Jurgita Motienjunaite exhibits a variety of works in the Gerðuberg City Library
Exhibition April 17th – May 16th
Jurgita Motienjunaite’s exhibition about our comfort zones and commercial packages.
We feel happy and safe in our comfort zone. This is our package, our bubble, our container. Often we are afraid of leaving our container; we are afraid of everything that is outside our comfort zone bubble. We are Content to be Contained in our Containers.
Memory is a Container. So is the meaning. We store the Contents that we are Comfortable with in there. It makes us Content.
We also like better to buy goods in packages. We see a promise of quality, quantity and safety assured by the package. Fancy packages can sell anything. Anything that is of the poor quality, unclear quantity and unsafe as well. Packages can preserve goods longer than it is natural.
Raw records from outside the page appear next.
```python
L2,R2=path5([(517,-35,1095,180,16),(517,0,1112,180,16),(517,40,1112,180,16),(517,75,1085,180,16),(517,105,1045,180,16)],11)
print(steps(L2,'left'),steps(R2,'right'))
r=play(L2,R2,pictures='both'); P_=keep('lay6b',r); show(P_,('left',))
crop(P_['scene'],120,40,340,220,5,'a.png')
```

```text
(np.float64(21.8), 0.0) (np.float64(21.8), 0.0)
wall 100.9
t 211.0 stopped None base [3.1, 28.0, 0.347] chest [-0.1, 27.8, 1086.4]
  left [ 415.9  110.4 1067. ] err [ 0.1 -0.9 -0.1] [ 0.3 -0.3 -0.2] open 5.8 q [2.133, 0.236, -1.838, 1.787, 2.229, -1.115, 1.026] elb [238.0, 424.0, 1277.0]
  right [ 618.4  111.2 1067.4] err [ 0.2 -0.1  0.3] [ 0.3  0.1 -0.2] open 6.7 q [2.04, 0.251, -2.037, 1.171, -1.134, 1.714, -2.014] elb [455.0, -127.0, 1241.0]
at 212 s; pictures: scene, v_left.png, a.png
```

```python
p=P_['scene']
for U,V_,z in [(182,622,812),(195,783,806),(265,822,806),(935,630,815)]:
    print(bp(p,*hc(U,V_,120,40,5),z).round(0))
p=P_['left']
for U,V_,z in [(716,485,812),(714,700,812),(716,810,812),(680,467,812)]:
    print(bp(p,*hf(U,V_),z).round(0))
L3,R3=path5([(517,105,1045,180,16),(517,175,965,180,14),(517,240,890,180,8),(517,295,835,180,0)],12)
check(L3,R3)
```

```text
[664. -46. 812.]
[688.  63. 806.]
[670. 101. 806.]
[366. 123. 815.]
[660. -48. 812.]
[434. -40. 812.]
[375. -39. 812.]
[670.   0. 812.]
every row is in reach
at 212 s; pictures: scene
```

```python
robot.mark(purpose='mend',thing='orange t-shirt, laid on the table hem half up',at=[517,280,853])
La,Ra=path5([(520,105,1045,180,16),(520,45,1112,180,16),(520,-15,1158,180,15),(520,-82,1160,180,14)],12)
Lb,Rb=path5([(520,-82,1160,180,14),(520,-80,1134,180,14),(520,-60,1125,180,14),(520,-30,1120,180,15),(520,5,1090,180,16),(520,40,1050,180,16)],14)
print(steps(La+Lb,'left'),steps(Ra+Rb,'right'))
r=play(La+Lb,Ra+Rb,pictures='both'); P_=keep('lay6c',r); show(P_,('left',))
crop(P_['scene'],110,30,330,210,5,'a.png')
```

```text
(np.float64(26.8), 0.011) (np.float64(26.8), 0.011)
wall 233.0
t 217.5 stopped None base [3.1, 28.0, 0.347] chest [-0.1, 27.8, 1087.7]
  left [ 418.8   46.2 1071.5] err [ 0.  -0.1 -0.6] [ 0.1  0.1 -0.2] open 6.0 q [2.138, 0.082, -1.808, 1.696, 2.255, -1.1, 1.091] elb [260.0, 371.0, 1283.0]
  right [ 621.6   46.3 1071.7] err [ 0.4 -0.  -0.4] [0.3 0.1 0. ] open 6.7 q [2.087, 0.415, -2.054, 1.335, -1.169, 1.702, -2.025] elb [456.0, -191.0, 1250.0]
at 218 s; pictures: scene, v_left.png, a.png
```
Packaging materials is one of the biggest sources of pollution.
We are Content buying goods Contained in fancy Containers.
Shipping containers transport goods and sometimes illegal passengers for long distances to make people happy. Some are happy being able to receive less expensive goods produced in distant countries, rejecting the local producers of their closest market; some are happy to receive goods that are unavailable in their countries; some are happy to be able to start a new and better life in a different distant country.
People are Content with the Contents of the Containers.
About the artist I am using recycled materials and especially various recycled packaging containers to create art. My art items aim to create an aesthetic contentment for the beholders looking at the containers containing different things and different meanings.
Art attempts to make the beholders Content observing art, Contained in the recycled Containers.
“I am a Lithuanian artist living in Iceland and juggling three languages – Lithuanian, English and Icelandic – every day. The idea and a description of this exhibition appeared in English event it is not my native language. It made more sense in English as I learned to talk and discuss sustainability and globalization in English. Many English words became international and are used to define global issues in Lithuanian language. But not in Icelandic. I learned a lot making efforts to express the ideas of the exhibition both in Lithuanian and Icelandic.”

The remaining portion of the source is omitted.